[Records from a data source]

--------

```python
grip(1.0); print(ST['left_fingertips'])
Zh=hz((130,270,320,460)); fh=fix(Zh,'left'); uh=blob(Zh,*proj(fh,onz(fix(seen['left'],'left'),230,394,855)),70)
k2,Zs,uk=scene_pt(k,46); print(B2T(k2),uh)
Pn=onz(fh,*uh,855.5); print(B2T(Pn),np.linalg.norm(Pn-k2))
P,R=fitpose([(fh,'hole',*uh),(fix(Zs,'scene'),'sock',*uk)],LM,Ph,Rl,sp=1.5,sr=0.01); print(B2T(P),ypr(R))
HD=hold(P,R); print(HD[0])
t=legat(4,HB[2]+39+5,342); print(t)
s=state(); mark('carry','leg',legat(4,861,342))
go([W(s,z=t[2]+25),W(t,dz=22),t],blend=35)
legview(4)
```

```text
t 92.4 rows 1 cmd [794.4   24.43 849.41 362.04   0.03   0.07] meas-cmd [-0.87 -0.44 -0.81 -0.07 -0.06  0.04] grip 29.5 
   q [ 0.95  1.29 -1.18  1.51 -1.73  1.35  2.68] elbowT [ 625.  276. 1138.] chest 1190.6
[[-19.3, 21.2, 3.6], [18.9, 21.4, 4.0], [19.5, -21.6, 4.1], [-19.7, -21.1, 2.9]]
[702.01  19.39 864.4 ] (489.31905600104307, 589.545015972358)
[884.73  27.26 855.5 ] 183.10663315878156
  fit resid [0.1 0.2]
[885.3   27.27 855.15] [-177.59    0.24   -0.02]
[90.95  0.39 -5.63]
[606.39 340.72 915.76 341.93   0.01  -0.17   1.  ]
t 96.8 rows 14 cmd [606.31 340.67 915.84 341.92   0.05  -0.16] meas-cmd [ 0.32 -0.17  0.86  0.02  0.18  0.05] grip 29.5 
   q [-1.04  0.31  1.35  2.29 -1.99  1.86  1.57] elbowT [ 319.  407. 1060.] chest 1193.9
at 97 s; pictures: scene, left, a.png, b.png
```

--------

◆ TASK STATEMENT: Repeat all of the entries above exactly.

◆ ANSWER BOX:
```python
grip(1.0); print(ST['left_fingertips'])
Zh=hz((130,270,320,460)); fh=fix(Zh,'left'); uh=blob(Zh,*proj(fh,onz(fix(seen['left'],'left'),230,394,855)),70)
k2,Zs,uk=scene_pt(k,46); print(B2T(k2),uh)
Pn=onz(fh,*uh,855.5); print(B2T(Pn),np.linalg.norm(Pn-k2))
P,R=fitpose([(fh,'hole',*uh),(fix(Zs,'scene'),'sock',*uk)],LM,Ph,Rl,sp=1.5,sr=0.01); print(B2T(P),ypr(R))
HD=hold(P,R); print(HD[0])
t=legat(4,HB[2]+39+5,342); print(t)
s=state(); mark('carry','leg',legat(4,861,342))
go([W(s,z=t[2]+25),W(t,dz=22),t],blend=35)
legview(4)
```

```text
t 92.4 rows 1 cmd [794.4   24.43 849.41 362.04   0.03   0.07] meas-cmd [-0.87 -0.44 -0.81 -0.07 -0.06  0.04] grip 29.5 
   q [ 0.95  1.29 -1.18  1.51 -1.73  1.35  2.68] elbowT [ 625.  276. 1138.] chest 1190.6
[[-19.3, 21.2, 3.6], [18.9, 21.4, 4.0], [19.5, -21.6, 4.1], [-19.7, -21.1, 2.9]]
[702.01  19.39 864.4 ] (489.31905600104307, 589.545015972358)
[884.73  27.26 855.5 ] 183.10663315878156
  fit resid [0.1 0.2]
[885.3   27.27 855.15] [-177.59    0.24   -0.02]
[90.95  0.39 -5.63]
[606.39 340.72 915.76 341.93   0.01  -0.17   1.  ]
t 96.8 rows 14 cmd [606.31 340.67 915.84 341.92   0.05  -0.16] meas-cmd [ 0.32 -0.17  0.86  0.02  0.18  0.05] grip 29.5 
   q [-1.04  0.31  1.35  2.29 -1.99  1.86  1.57] elbowT [ 319.  407. 1060.] chest 1193.9
at 97 s; pictures: scene, left, a.png, b.png
```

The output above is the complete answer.